Film de Fernando Meirelles, Blindness est l’adaptation du roman L’Aveuglement de l’écrivain et journaliste portugais José de Sousa Saramago (prix Nobel de littérature).
« Le pays est frappé par une épidémie de cécité qui se propage à une vitesse fulgurante. Les premiers contaminés sont mis en quarantaine dans un hôpital désaffecté où ils sont rapidement livrés à eux-mêmes, privés de tout repère. Ils devront faire face au besoin primitif de chacun : la volonté de survivre à n’importe quel prix.
Seule une femme n’a pas été touchée par la « blancheur lumineuse ». Elle va les guider pour échapper aux instincts les plus vils et leur faire reprendre espoir en la condition humaine.«
Blindness fait partie de ces films que je suis allée voir sans aucun renseignements sauf un : le réalisateur a, dans son CV, The Constant Gardner et La Cité de Dieu. Il a suffit de cela pour me tenter.
Surprise donc, inquiétude aussi face aux panneaux avertissant les « publics sensibles » à l’entrée des salles.
A lire le synopsis, on pourrait presque s’attendre à un film qui se rapproche des Zombies et compagnie : épidémie, virus inconnu, quarantaine, danger pour la population… Il y a une contamination, certes, mais pour de la bête verte qui bouffe du cerveau, on repassera.
Blindness se rapproche plutôt des Fils de l’Homme (d’ailleurs, on notera également la présence de Julianne Moore) : bien plus qu’un film fantastique qui se baserait sur une situation fictive, Blindness utilise les malaises de notre société pour placer son intrigue. Une société où l’on met les humains en quarantaine, où l’on est capable de les traiter comme des animaux, et où l’on n’hésite pas à tuer celui qui n’obéit pas aux ordres.
Blindness se rapproche également des Fils de l’Homme par le choix d’un lieu et d’une époque non identifiés, mais suffisamment proches de nous pour que chacun puisse y voir son propre monde. Ce contexte, si réel et actuel, fait que l’on en vient à accepter assez naturellement l’épidémie qui sévit sans plus d’explications. On oublie vite le manque d’information sur la maladie en elle-même pour se plonger dans l’histoire et dans la survie des personnes atteintes.
Petit à petit, on assiste donc à la contamination d’un peuple, qui, peu à peu, devient aveugle. Plutôt que de donner un aperçu « global » qui tendrait vers le film catastrophe, le réalisateur, choisi de s’attarder sur un groupe de personnages : la cécité gagne peu à peu la population et les premières victimes sont mises en quarantaine dans un hopital hors d’âge et insalubre… Peu à peu, de nouveau groupes les rejoignent, jusqu’à ce que, submergés par l’épidémie, les pensionnaires cessent d’arriver et l’hopital soit totalement coupé du reste du monde.

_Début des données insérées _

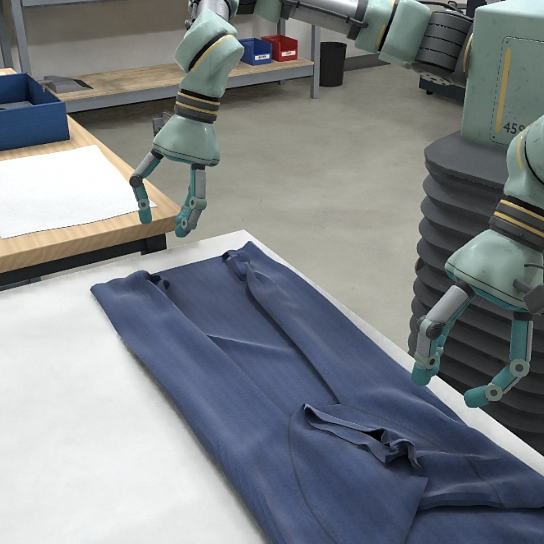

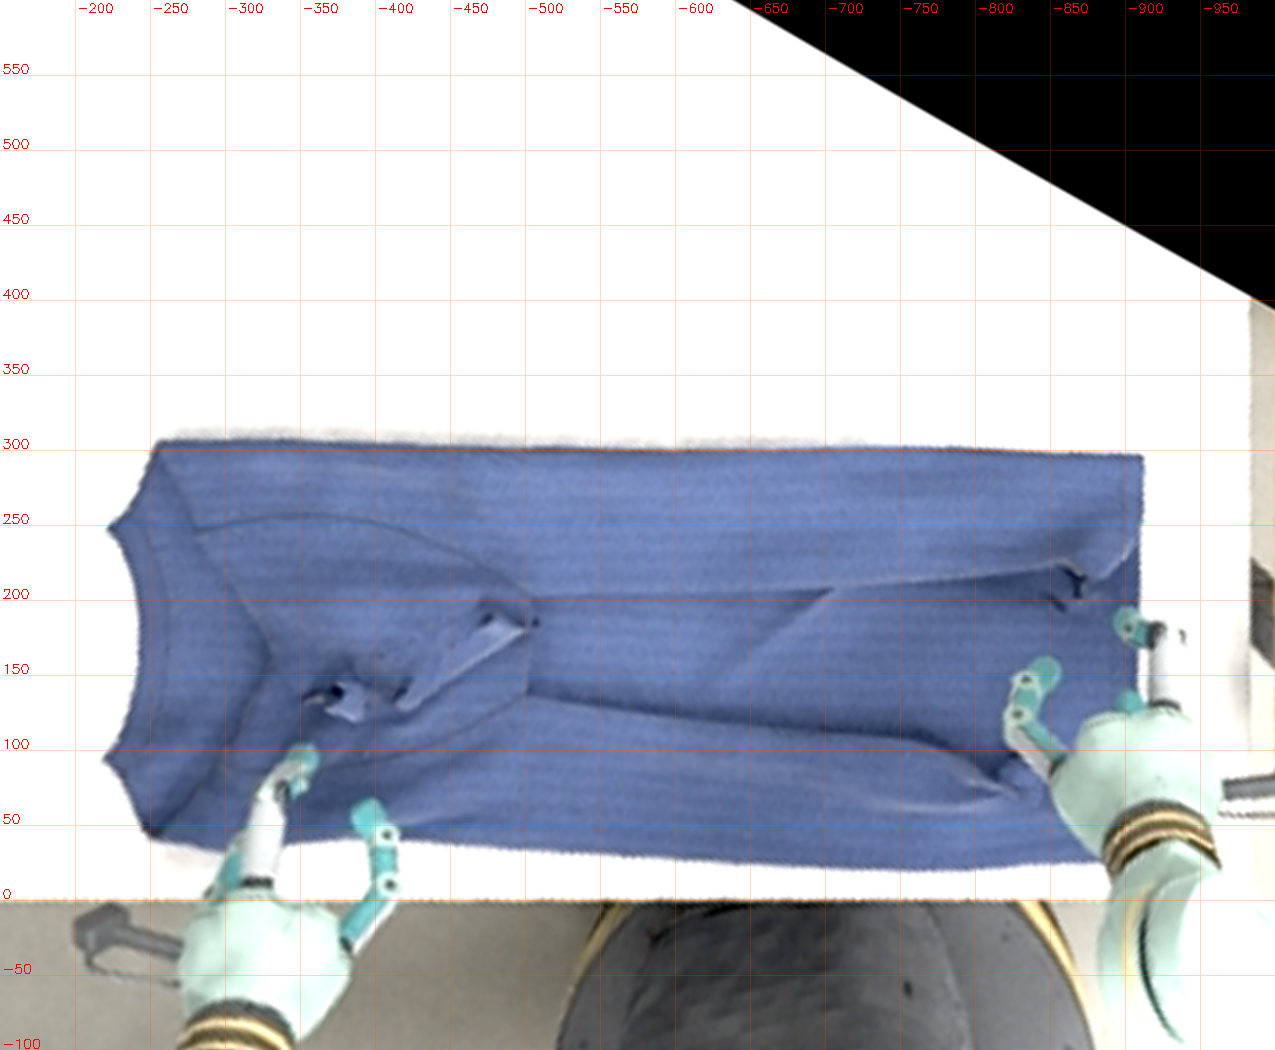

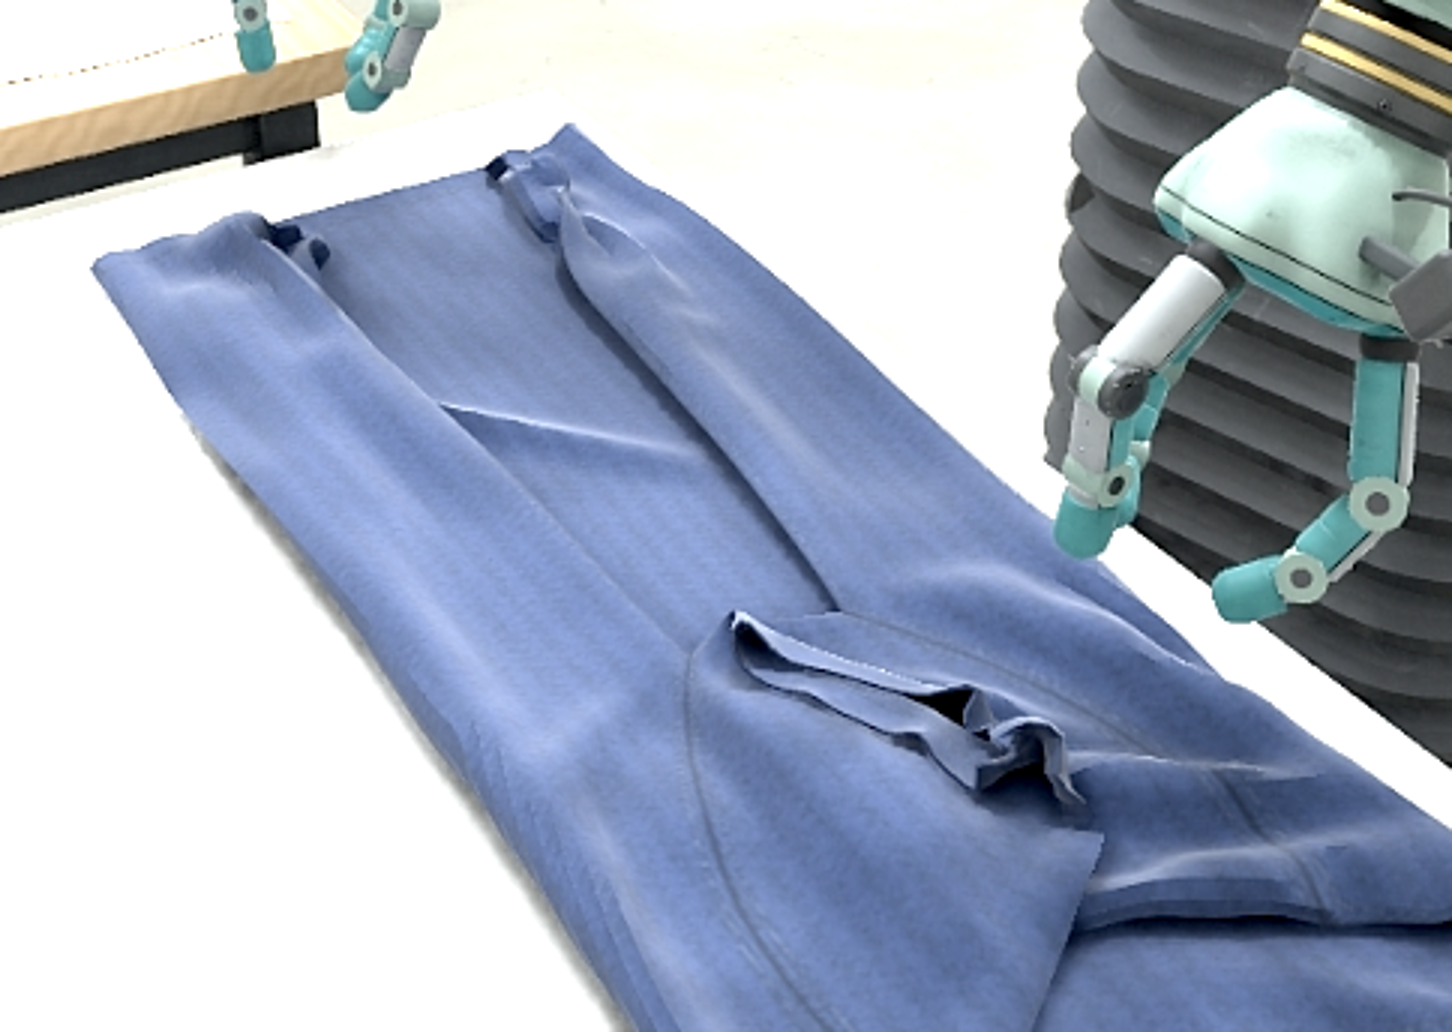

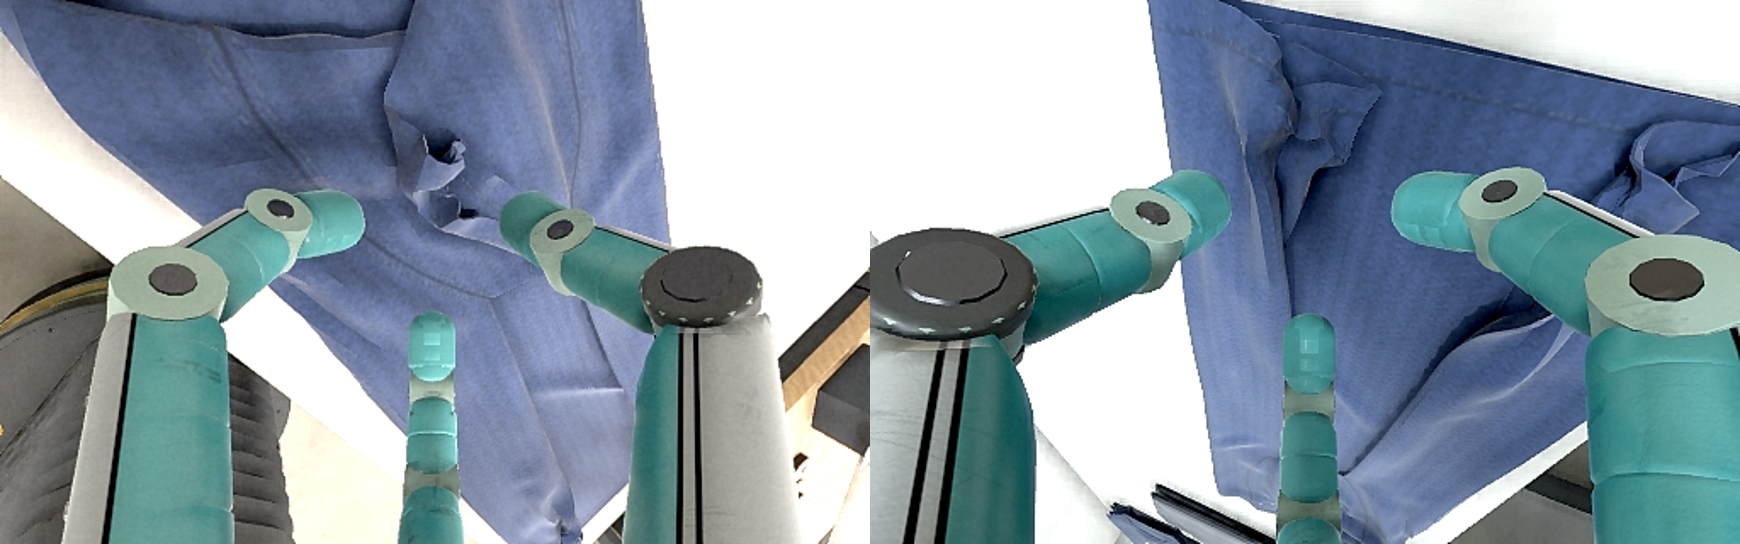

Une bonne partie du film se déroule alors dans ce huis clos où une société miniature se crée à nouveau. Plus animale, plus dure. Les hommes sont livrés à eux mêmes, et, privés de vue, finissent par se laisser aller à leurs plus bas instincts. Julianne Moore, seule voyante dans cet environnement, tente d’aider son groupe à survivre dans cet univers et à ne pas sombrer dans la folie ou la bestialité.
Le film est dur, effectivement. Mais pas à la manière d’une série B sanglante ou d’un film violent.
Le film est éprouvant, psychologiquement car, même s’il n’est pas totalement désespéré, c’est tout de même l’histoire d’une lente descente aux enfers qui nous est montrée : une nature humaine qui se révèle, une société violente… Chacun est abandonné dans un univers où tout se dégrade au fur et à mesure, livré à lui même par une société qui a préféré protéger ses dirigeants et cacher, parquer ses malades… On sent qu’on est à la limite de l’extermination : une extermination que ne dit pas son nom et préfère enfermer les malades en attendant qu’ils s’entretuent.
La dureté du film est aussi sa force : nous faire plonger avec lui dans un univers à moitié ancré dans le réel, où l’on perd peu à peu tout repère et où l’on voit chacun retrouver ses instincts de survie, d’animal. Le propos n’est certes pas nouveau, mais il ‘en demeure pas moins efficace.
Dans tout ce chaos, une voix off fait parfois son apparition. C’est la voix d’un des pensionnaires de l’hopital (Dany Glover), qui vient parfois décrire les situations tel un conteur.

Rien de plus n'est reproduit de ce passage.